I've learned that the health of my baby is something that I took for granted at one time. I never expected to have a child with issues. My perfect child was going to follow those developmental milestones to the T. It was going to sit up at exactly 6 months, walk at on it's first birthday. It would do this all, on its own without any intervention from anyone let alone me. I was only going to clap and beam in admiration as my perfect child did what it was supposed to do when it was supposed to do it. And that's generally what happens. I have two typically developing children and they have done that.

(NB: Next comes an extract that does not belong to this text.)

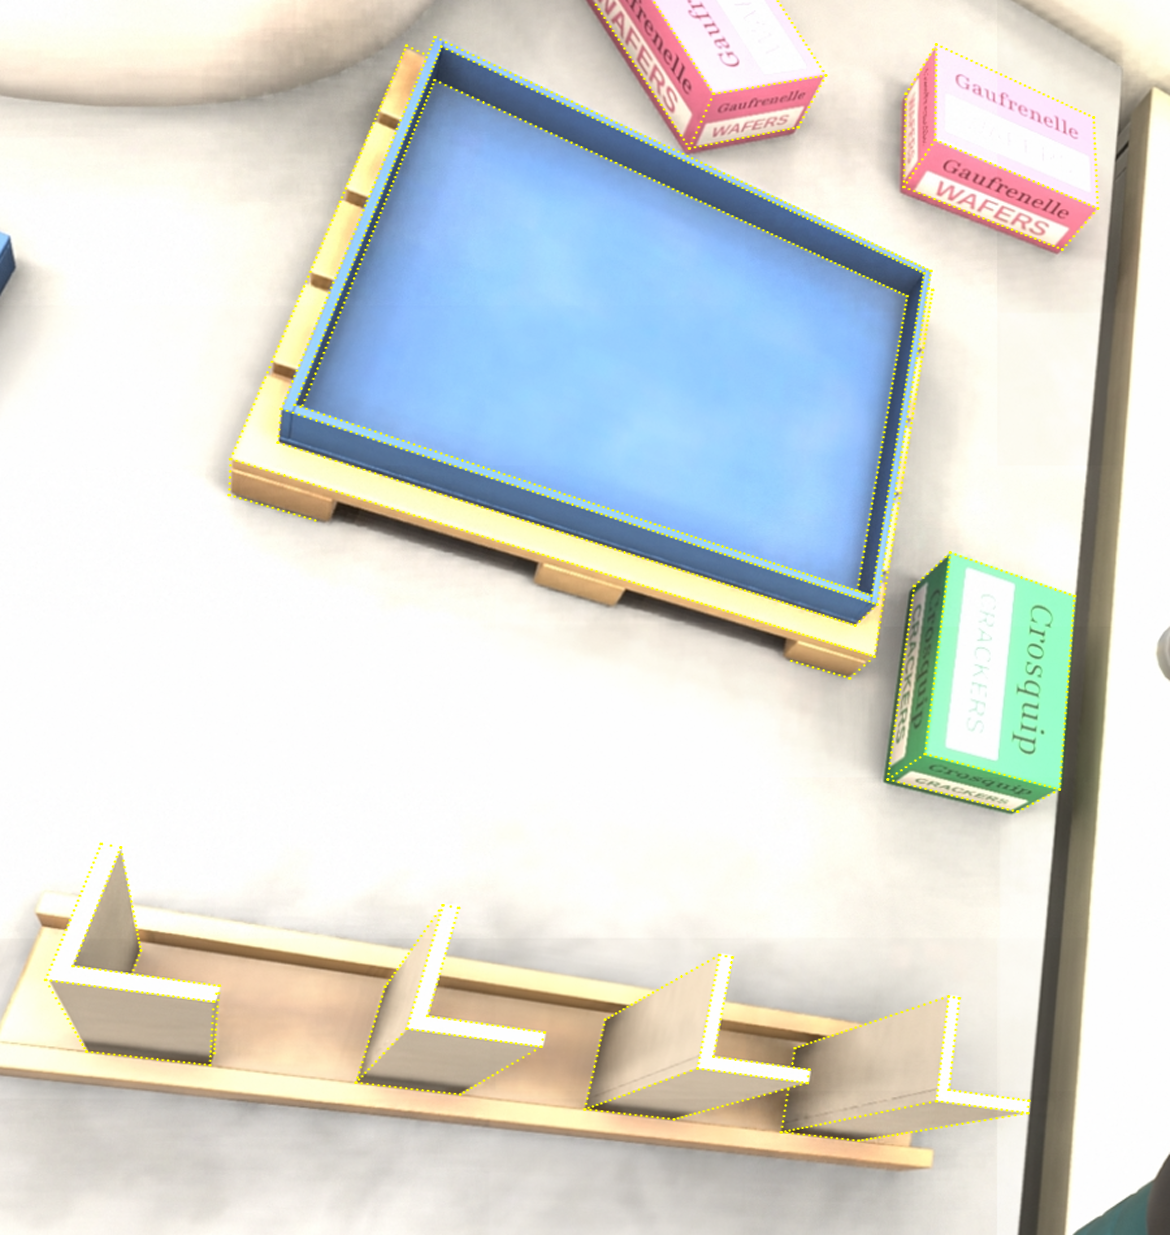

Obviously, that's not what happened with Lauren. She didn't do what she was supposed to do. She did meet those milestones but on the late end. I always joked at 15 months that she waited for the last hour to be in the normal range. It was funny at 15 months but at 4 not so much. There was just something off with Lauren, something that I couldn't quite put my finger on but it was there. I closed my eyes and shut my ears. But I couldn't do that forever.

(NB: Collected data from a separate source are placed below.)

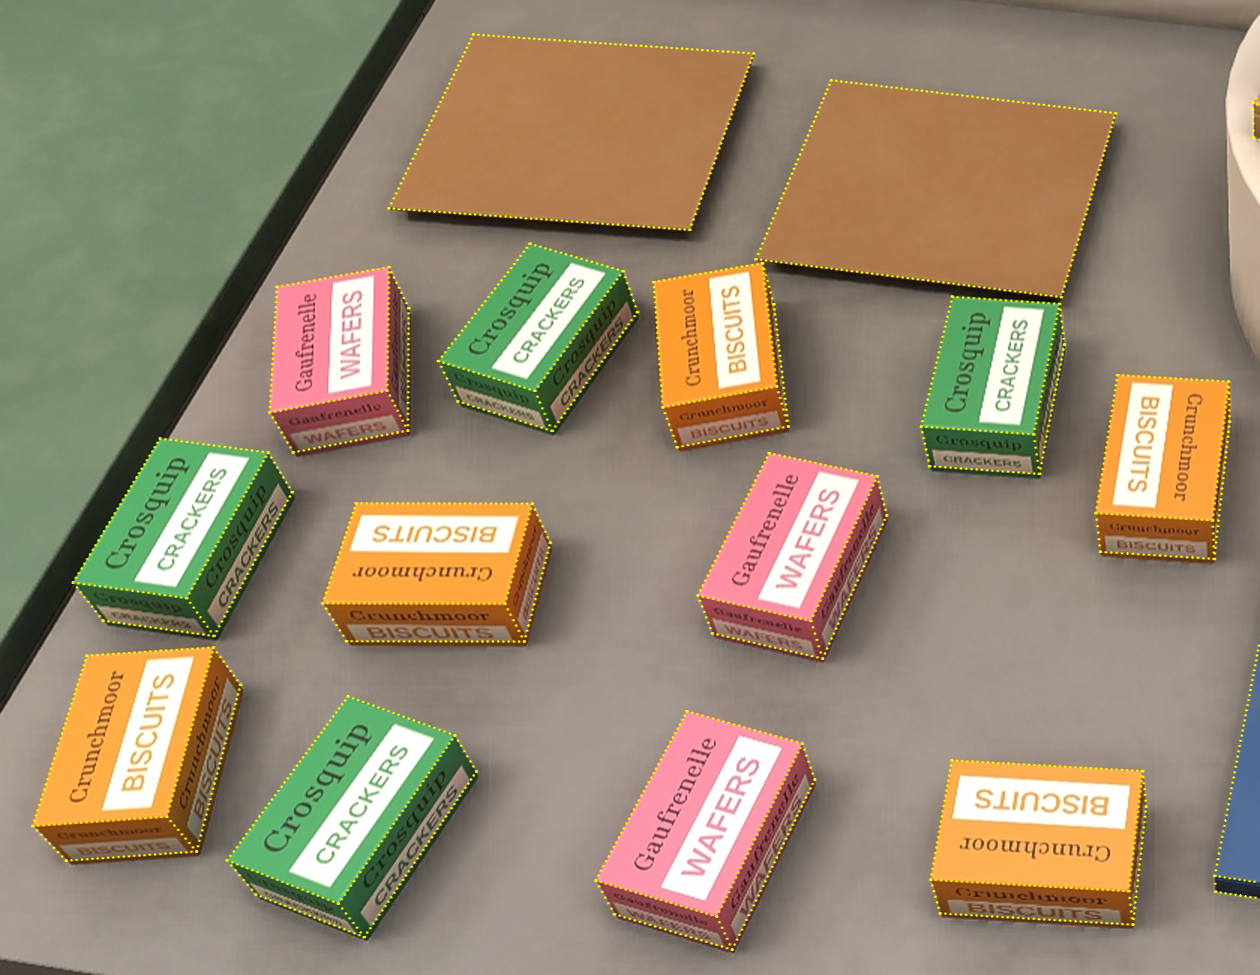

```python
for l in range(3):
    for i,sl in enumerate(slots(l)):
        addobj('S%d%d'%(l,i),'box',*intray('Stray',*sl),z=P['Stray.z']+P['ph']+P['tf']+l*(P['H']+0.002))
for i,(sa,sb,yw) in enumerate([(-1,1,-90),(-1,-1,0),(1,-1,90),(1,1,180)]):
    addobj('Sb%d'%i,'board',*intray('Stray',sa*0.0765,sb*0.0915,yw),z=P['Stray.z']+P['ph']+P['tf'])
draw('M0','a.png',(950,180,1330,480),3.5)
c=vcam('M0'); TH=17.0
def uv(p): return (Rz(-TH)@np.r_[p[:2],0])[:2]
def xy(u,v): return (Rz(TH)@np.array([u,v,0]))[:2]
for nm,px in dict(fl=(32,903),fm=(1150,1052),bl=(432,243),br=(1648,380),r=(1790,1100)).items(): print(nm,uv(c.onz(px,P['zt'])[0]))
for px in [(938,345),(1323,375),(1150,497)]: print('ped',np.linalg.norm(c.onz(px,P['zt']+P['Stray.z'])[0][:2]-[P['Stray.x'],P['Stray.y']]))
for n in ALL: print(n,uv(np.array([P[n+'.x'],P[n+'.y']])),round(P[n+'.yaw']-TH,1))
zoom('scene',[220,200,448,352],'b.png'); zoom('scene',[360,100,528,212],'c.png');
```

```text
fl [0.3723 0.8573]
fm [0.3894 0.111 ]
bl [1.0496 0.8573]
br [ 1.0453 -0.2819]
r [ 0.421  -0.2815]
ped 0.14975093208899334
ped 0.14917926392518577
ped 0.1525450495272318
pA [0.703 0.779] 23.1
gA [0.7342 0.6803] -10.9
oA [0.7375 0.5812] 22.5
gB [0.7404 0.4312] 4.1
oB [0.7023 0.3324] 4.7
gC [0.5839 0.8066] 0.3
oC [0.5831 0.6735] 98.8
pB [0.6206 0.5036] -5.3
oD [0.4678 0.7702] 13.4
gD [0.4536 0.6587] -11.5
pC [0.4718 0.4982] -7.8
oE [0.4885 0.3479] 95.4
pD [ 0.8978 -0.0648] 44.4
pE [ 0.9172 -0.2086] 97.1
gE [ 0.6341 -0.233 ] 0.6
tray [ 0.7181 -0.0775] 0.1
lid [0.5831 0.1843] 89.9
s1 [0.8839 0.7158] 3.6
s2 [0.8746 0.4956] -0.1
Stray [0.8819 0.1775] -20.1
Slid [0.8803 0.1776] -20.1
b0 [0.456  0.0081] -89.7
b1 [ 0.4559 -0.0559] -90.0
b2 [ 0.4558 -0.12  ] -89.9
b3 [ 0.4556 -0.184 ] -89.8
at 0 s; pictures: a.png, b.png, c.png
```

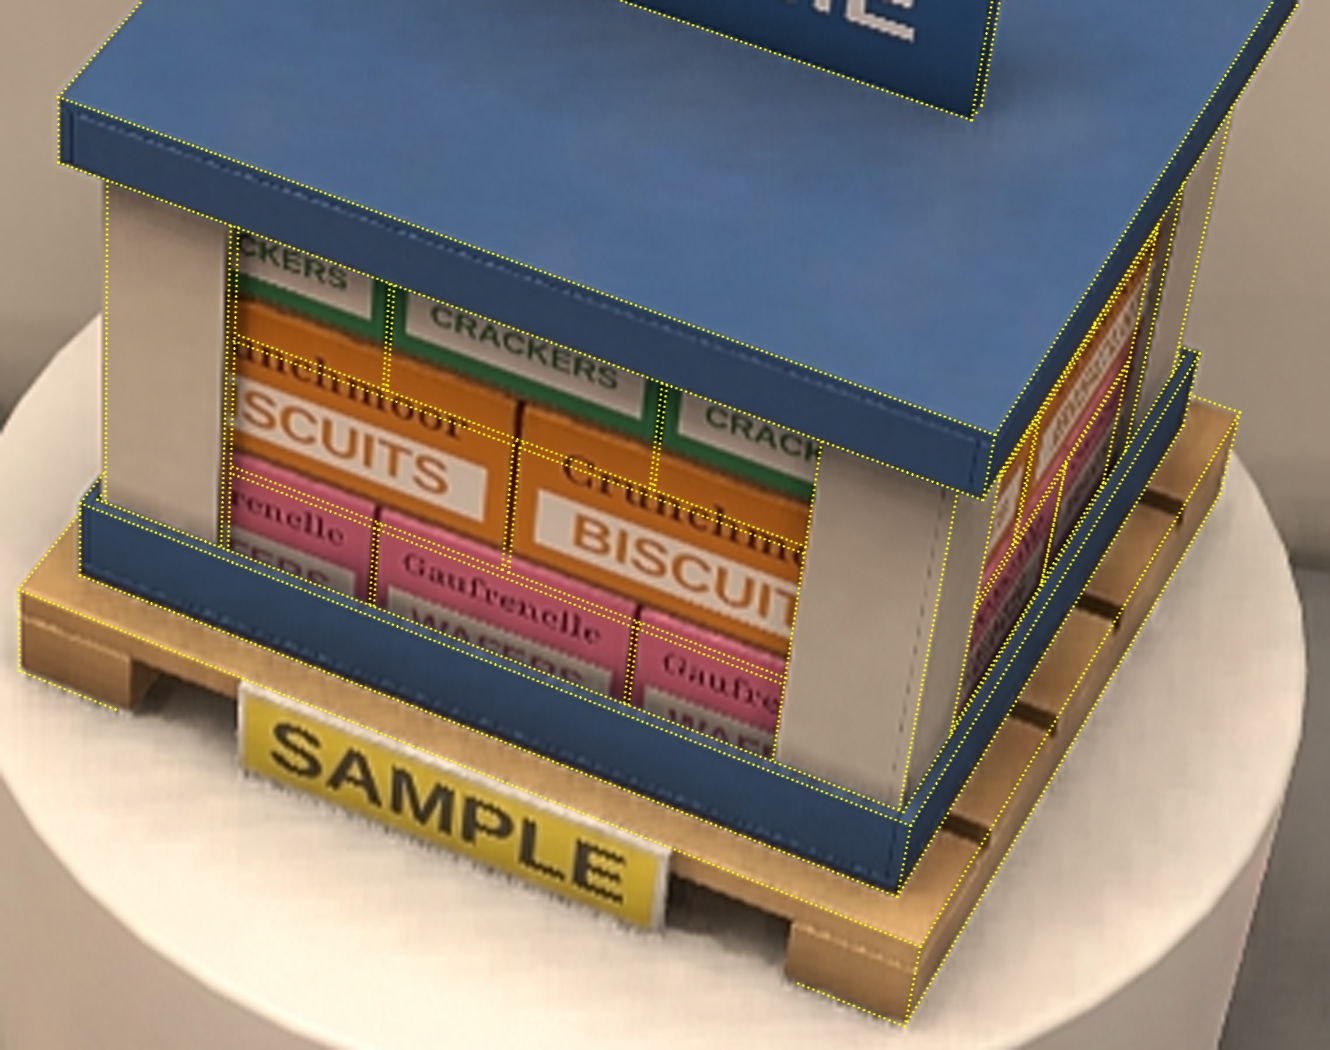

Eventually, I ran face to face with the fact that Lauren had obvious (to everyone but me) delays. I can vividly remember her first IEP (Individualized Educational Plan- a lay out of special education services a child will receive) I sat at that meeting and waited to hear about her significant speech delays. They talked about her speech delays of course but they just kept going. She had significant fine motor skills delays, gross motor delays. She was socially where she was supposed to be.
I still remember leaving that meeting and feel like I wanted to jump off a bridge. I hadn't signed up for this and I was suddenly thrust in a strange world that I wasn't exactly sure I belonged. I desperately tried to explain that this was all a mistake. I mean, she just had speech delays.

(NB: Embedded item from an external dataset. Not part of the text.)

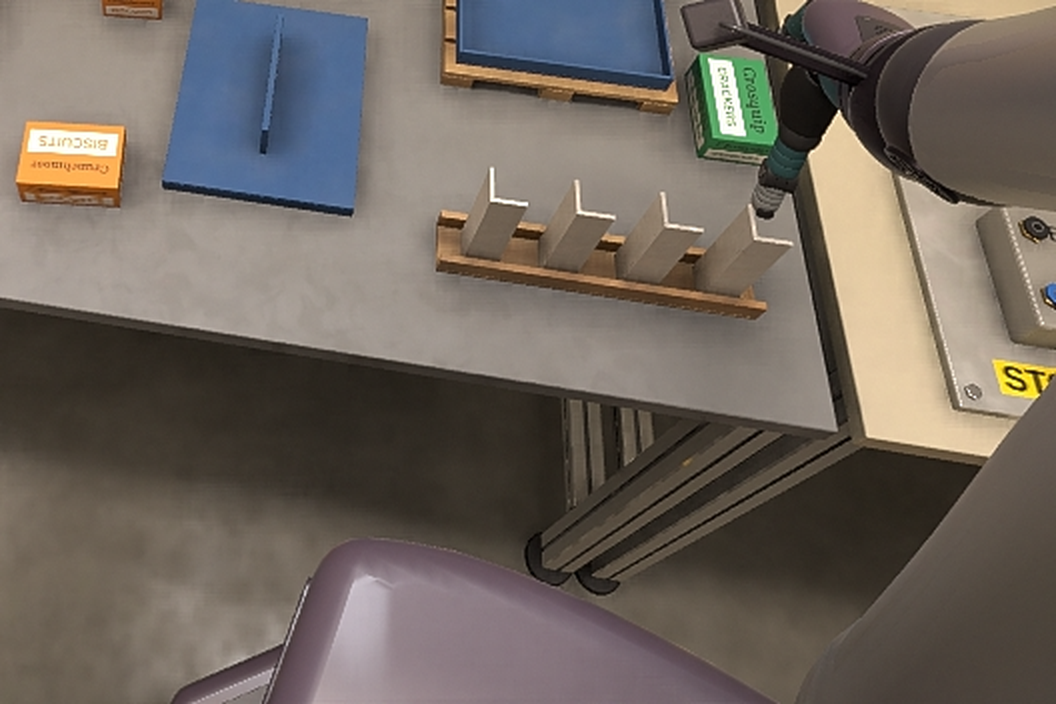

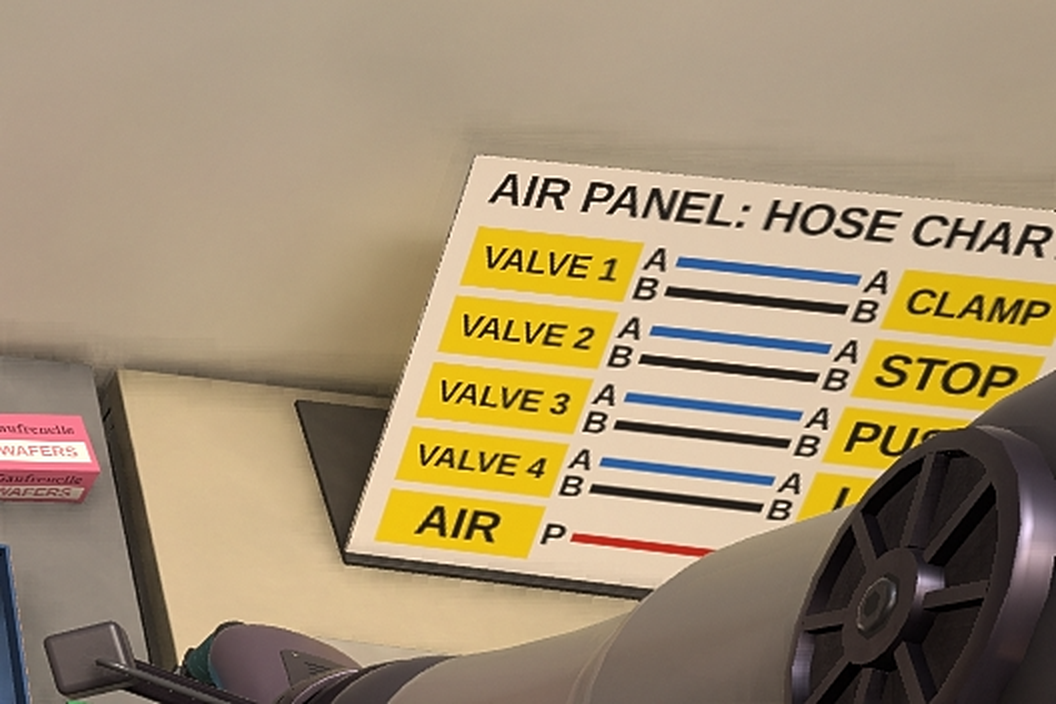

That was just about 3 years ago now. Lauren has made dramatic improvements. We've made choices that I never thought I would have made. I never would have dreamed I would have put my just turned four year old a narcotic. I never would have thought that my life would be ruled by therapy schedules. I never would have thought that I would have put her in a dance class for kids 2-3 years younger than her and just been happy that she's dancing and now what her ability is.
Anway, when I stared at Omega on that screen, I thought about all of this. I simply sighed and was thankful that his or her brain appeared normal, its heart appeared normal, and all its vital where there and in the righ places. Seven years later and that's enough for me.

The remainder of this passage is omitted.